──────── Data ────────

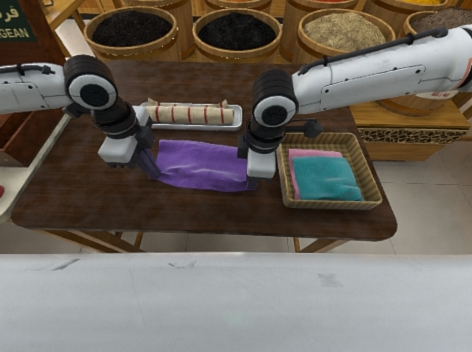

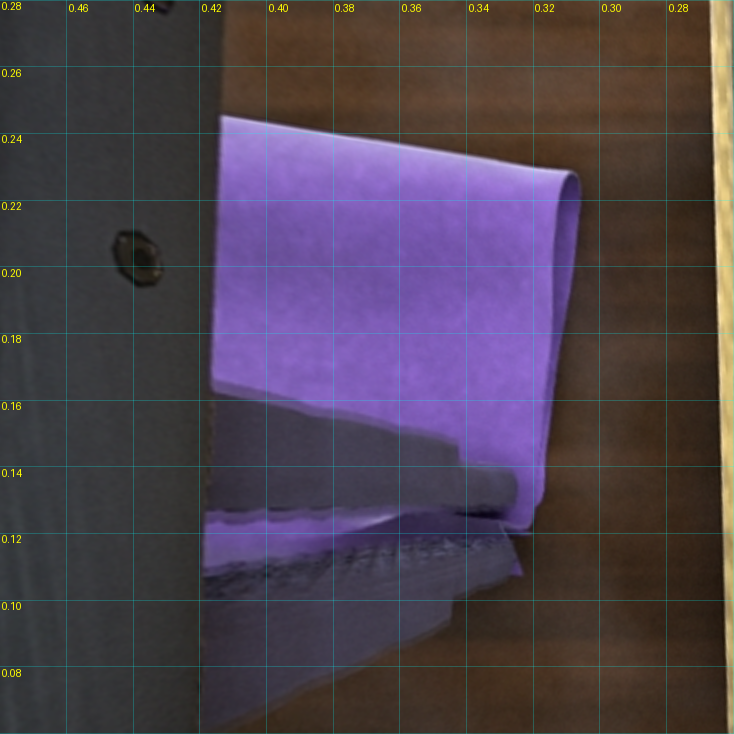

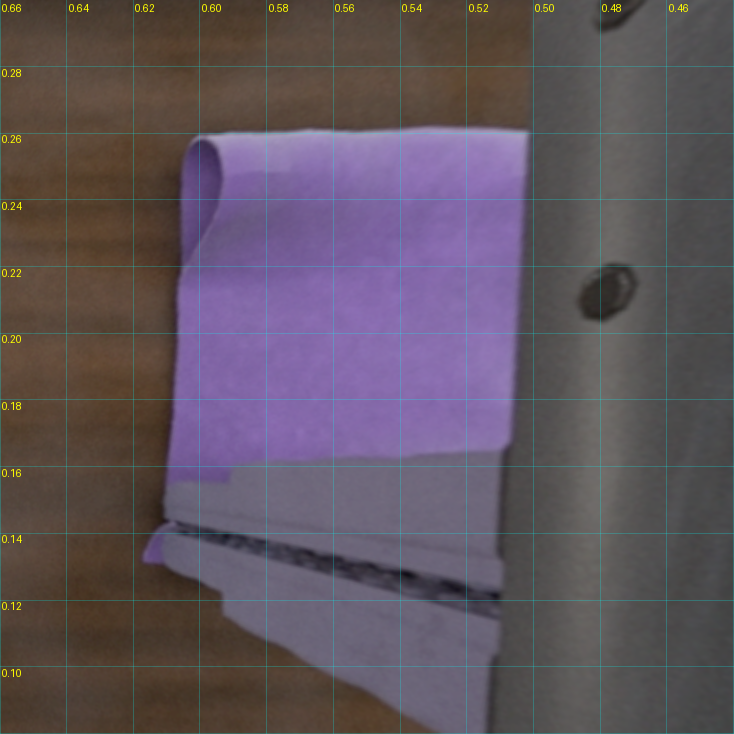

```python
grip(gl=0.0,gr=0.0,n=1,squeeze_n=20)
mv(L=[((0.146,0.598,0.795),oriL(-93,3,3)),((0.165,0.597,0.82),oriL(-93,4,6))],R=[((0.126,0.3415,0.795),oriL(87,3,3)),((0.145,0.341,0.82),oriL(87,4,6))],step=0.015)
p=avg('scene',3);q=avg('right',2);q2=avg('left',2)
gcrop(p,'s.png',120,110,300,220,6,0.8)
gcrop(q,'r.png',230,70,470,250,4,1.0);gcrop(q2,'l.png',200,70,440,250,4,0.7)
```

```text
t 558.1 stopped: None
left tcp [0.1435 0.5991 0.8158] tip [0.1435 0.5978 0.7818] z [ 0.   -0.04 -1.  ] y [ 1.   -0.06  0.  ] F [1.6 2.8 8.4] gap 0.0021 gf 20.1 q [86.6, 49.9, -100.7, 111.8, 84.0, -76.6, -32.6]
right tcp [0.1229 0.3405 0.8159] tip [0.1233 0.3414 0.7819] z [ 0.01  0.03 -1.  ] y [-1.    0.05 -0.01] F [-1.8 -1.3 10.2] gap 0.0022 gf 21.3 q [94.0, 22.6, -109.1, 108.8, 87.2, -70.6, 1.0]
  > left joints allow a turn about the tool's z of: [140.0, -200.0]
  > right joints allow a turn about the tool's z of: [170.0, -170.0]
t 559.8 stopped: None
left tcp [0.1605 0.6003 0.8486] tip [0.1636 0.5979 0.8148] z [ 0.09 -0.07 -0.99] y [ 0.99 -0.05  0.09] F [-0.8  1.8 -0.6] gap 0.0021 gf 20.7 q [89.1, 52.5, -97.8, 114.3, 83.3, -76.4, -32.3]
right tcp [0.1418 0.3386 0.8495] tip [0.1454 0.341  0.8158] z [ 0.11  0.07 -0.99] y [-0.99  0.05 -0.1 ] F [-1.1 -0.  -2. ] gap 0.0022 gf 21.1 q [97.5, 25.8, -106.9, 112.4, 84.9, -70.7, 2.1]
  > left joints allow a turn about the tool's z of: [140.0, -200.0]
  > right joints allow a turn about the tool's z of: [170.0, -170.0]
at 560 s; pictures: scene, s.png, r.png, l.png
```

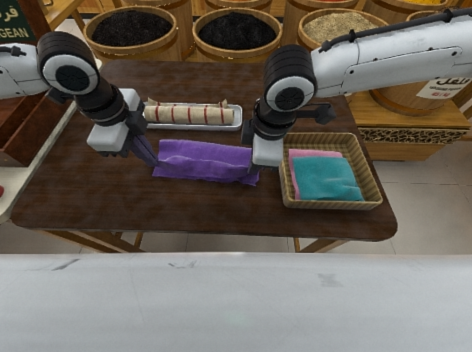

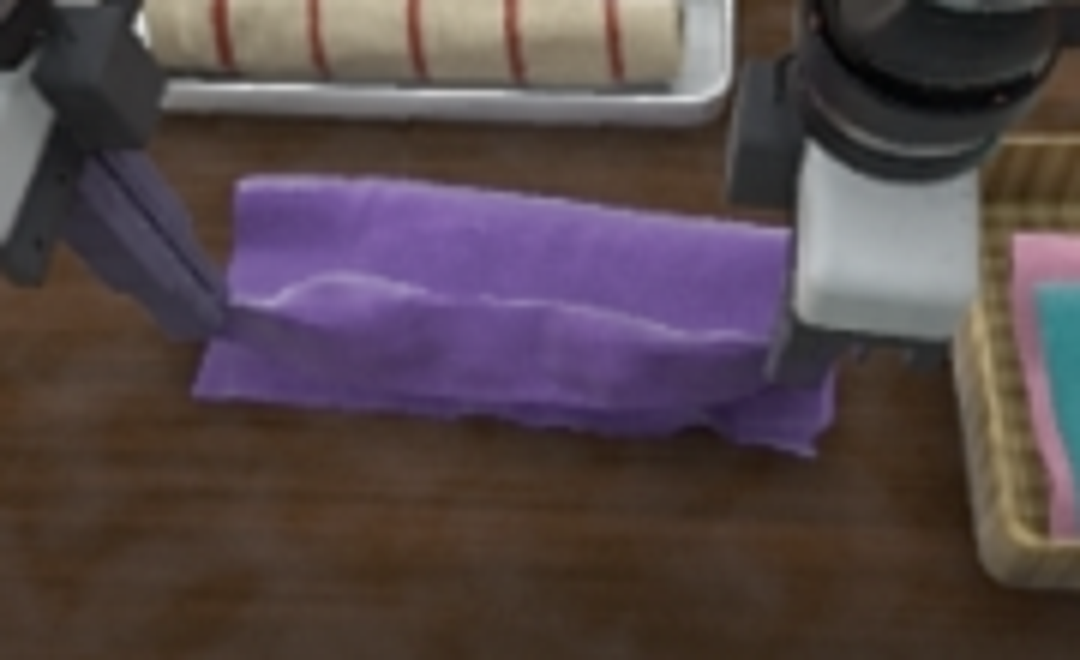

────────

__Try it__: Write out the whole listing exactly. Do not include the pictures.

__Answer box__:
```python
grip(gl=0.0,gr=0.0,n=1,squeeze_n=20)
mv(L=[((0.146,0.598,0.795),oriL(-93,3,3)),((0.165,0.597,0.82),oriL(-93,4,6))],R=[((0.126,0.3415,0.795),oriL(87,3,3)),((0.145,0.341,0.82),oriL(87,4,6))],step=0.015)
p=avg('scene',3);q=avg('right',2);q2=avg('left',2)
gcrop(p,'s.png',120,110,300,220,6,0.8)
gcrop(q,'r.png',230,70,470,250,4,1.0);gcrop(q2,'l.png',200,70,440,250,4,0.7)
```

```text
t 558.1 stopped: None
left tcp [0.1435 0.5991 0.8158] tip [0.1435 0.5978 0.7818] z [ 0.   -0.04 -1.  ] y [ 1.   -0.06  0.  ] F [1.6 2.8 8.4] gap 0.0021 gf 20.1 q [86.6, 49.9, -100.7, 111.8, 84.0, -76.6, -32.6]
right tcp [0.1229 0.3405 0.8159] tip [0.1233 0.3414 0.7819] z [ 0.01  0.03 -1.  ] y [-1.    0.05 -0.01] F [-1.8 -1.3 10.2] gap 0.0022 gf 21.3 q [94.0, 22.6, -109.1, 108.8, 87.2, -70.6, 1.0]
  > left joints allow a turn about the tool's z of: [140.0, -200.0]
  > right joints allow a turn about the tool's z of: [170.0, -170.0]
t 559.8 stopped: None
left tcp [0.1605 0.6003 0.8486] tip [0.1636 0.5979 0.8148] z [ 0.09 -0.07 -0.99] y [ 0.99 -0.05  0.09] F [-0.8  1.8 -0.6] gap 0.0021 gf 20.7 q [89.1, 52.5, -97.8, 114.3, 83.3, -76.4, -32.3]
right tcp [0.1418 0.3386 0.8495] tip [0.1454 0.341  0.8158] z [ 0.11  0.07 -0.99] y [-0.99  0.05 -0.1 ] F [-1.1 -0.  -2. ] gap 0.0022 gf 21.1 q [97.5, 25.8, -106.9, 112.4, 84.9, -70.7, 2.1]
  > left joints allow a turn about the tool's z of: [140.0, -200.0]
  > right joints allow a turn about the tool's z of: [170.0, -170.0]
at 560 s; pictures: scene, s.png, r.png, l.png
```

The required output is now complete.